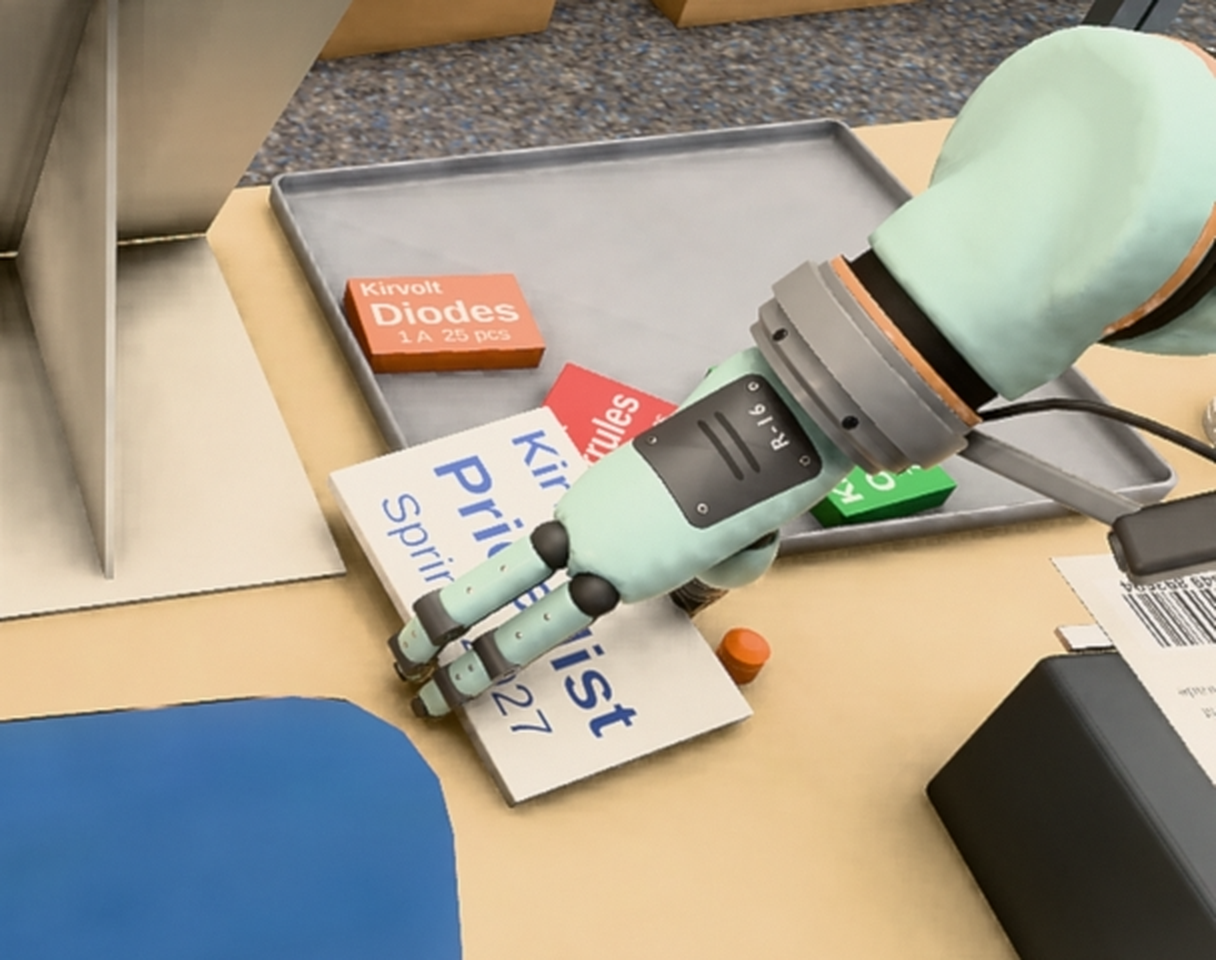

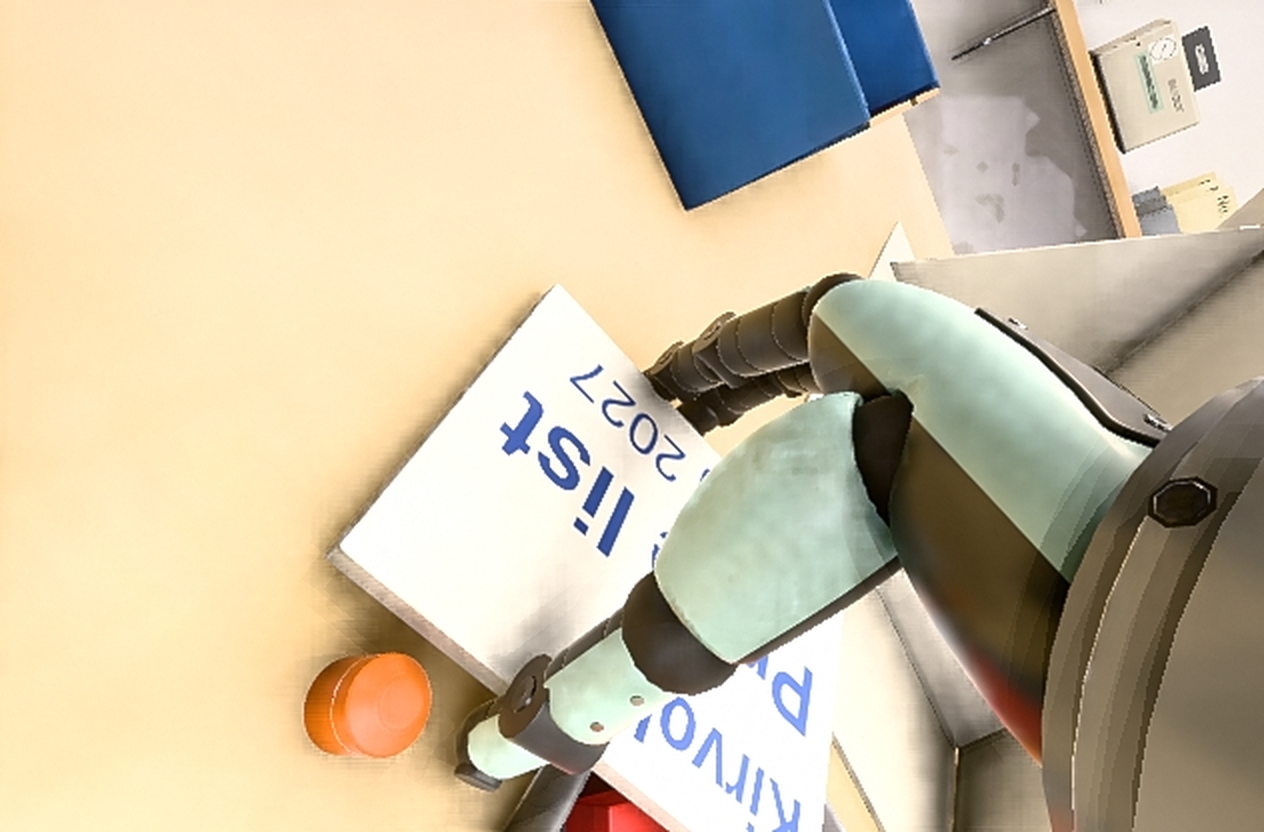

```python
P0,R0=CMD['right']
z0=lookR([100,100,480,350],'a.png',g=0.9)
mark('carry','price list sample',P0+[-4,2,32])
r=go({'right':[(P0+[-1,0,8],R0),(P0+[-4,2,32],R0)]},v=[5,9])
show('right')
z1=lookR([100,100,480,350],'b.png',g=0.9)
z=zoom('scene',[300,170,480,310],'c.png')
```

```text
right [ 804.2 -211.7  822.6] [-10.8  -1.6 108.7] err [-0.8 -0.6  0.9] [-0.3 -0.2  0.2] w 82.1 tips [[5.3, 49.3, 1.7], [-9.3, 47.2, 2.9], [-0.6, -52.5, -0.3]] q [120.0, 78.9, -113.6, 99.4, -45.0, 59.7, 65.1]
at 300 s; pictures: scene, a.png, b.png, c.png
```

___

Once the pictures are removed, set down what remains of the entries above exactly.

```python
P0,R0=CMD['right']
z0=lookR([100,100,480,350],'a.png',g=0.9)
mark('carry','price list sample',P0+[-4,2,32])
r=go({'right':[(P0+[-1,0,8],R0),(P0+[-4,2,32],R0)]},v=[5,9])
show('right')
z1=lookR([100,100,480,350],'b.png',g=0.9)
z=zoom('scene',[300,170,480,310],'c.png')
```

```text
right [ 804.2 -211.7  822.6] [-10.8  -1.6 108.7] err [-0.8 -0.6  0.9] [-0.3 -0.2  0.2] w 82.1 tips [[5.3, 49.3, 1.7], [-9.3, 47.2, 2.9], [-0.6, -52.5, -0.3]] q [120.0, 78.9, -113.6, 99.4, -45.0, 59.7, 65.1]
at 300 s; pictures: scene, a.png, b.png, c.png
```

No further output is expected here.